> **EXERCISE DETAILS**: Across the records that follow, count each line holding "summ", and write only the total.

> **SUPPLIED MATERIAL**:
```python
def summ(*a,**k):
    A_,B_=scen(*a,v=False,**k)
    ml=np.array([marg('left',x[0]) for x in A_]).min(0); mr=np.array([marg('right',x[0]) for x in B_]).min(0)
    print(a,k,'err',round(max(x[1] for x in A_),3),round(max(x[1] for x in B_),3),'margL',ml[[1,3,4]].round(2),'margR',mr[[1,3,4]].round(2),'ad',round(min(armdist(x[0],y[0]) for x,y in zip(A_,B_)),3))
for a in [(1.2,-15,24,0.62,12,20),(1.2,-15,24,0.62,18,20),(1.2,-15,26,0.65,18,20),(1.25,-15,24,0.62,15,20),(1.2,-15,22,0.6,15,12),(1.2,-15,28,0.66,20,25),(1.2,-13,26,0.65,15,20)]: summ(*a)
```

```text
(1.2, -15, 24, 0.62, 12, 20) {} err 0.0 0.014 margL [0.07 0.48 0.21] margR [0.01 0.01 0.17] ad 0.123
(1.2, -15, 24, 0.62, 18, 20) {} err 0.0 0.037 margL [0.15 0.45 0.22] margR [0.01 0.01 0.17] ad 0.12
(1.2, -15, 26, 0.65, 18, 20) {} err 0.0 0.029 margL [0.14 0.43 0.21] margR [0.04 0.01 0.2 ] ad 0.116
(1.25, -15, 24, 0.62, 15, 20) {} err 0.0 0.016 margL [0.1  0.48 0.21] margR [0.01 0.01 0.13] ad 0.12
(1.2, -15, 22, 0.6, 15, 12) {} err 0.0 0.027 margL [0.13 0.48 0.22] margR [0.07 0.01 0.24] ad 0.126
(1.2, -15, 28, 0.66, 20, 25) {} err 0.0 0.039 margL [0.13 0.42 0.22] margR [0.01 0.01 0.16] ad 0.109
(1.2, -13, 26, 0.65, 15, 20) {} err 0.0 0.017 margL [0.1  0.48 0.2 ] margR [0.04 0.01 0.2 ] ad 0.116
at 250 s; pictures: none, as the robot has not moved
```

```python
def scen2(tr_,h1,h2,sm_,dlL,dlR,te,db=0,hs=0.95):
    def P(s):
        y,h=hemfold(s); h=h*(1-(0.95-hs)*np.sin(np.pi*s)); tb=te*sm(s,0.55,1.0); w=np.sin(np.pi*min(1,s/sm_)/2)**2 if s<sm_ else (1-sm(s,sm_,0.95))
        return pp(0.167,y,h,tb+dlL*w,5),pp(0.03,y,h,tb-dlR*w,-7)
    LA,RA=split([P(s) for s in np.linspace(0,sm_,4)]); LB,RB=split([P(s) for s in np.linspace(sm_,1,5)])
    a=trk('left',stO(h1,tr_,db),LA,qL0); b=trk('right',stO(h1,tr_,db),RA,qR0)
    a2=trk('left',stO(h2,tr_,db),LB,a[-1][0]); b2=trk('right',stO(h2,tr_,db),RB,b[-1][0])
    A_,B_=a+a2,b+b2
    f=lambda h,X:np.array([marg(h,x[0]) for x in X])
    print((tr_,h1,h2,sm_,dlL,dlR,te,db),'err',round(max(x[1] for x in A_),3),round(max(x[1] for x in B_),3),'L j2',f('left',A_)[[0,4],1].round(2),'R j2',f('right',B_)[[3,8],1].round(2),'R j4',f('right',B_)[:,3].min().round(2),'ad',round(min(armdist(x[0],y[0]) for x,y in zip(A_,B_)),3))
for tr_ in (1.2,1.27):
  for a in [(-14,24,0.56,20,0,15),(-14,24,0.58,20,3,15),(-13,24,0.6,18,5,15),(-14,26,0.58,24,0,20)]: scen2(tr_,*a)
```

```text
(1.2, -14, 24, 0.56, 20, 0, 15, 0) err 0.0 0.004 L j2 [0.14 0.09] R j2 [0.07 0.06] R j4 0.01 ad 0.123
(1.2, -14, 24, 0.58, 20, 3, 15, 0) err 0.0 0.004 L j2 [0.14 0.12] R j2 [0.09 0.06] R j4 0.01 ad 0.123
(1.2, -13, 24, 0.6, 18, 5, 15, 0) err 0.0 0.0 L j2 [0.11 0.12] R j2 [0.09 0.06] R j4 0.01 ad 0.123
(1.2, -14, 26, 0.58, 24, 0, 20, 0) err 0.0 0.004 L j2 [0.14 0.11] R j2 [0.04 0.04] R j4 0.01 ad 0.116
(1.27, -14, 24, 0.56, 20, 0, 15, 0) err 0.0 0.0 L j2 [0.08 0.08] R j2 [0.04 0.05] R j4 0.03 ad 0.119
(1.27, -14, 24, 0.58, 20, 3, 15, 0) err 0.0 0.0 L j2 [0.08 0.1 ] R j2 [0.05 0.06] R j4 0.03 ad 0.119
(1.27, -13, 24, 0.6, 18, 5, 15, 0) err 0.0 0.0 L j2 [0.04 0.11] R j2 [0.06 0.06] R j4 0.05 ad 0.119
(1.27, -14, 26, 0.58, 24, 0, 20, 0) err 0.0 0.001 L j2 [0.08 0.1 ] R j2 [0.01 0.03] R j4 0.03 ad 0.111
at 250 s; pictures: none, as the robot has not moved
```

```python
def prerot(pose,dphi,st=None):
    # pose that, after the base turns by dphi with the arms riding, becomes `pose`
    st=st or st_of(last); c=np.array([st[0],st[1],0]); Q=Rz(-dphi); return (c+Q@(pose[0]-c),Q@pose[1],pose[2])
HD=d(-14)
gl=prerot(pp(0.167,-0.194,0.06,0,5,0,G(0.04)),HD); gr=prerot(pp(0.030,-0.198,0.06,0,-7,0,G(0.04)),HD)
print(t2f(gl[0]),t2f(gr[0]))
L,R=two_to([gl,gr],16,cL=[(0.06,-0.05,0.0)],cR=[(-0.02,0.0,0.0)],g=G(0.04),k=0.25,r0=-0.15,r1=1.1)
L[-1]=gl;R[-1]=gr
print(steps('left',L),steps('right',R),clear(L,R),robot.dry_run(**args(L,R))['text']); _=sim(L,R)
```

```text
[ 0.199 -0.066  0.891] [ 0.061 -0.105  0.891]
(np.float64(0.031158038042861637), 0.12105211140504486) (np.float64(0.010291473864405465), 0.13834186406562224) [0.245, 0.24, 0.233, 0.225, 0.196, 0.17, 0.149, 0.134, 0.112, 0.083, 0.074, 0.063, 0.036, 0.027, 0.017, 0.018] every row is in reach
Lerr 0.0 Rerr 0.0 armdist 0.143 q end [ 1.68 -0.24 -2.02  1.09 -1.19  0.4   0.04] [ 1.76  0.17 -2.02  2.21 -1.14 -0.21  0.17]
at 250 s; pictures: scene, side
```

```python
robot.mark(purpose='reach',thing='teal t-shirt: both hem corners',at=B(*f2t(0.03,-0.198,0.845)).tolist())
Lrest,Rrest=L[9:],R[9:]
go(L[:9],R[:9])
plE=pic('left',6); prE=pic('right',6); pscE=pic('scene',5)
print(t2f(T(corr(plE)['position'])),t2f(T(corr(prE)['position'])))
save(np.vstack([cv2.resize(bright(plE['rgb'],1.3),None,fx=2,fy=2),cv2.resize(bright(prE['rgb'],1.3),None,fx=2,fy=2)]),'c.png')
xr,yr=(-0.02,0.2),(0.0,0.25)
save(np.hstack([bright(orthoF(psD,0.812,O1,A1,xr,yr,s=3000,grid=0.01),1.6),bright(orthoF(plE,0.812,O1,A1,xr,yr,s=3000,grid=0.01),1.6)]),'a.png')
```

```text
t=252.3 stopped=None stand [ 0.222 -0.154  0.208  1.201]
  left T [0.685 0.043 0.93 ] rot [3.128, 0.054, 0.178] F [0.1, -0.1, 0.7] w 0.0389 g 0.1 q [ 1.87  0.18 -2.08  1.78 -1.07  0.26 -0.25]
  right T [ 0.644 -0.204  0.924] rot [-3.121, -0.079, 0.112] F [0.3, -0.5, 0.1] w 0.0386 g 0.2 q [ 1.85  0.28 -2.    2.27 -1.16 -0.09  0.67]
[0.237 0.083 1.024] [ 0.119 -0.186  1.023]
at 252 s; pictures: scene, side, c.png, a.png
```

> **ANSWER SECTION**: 2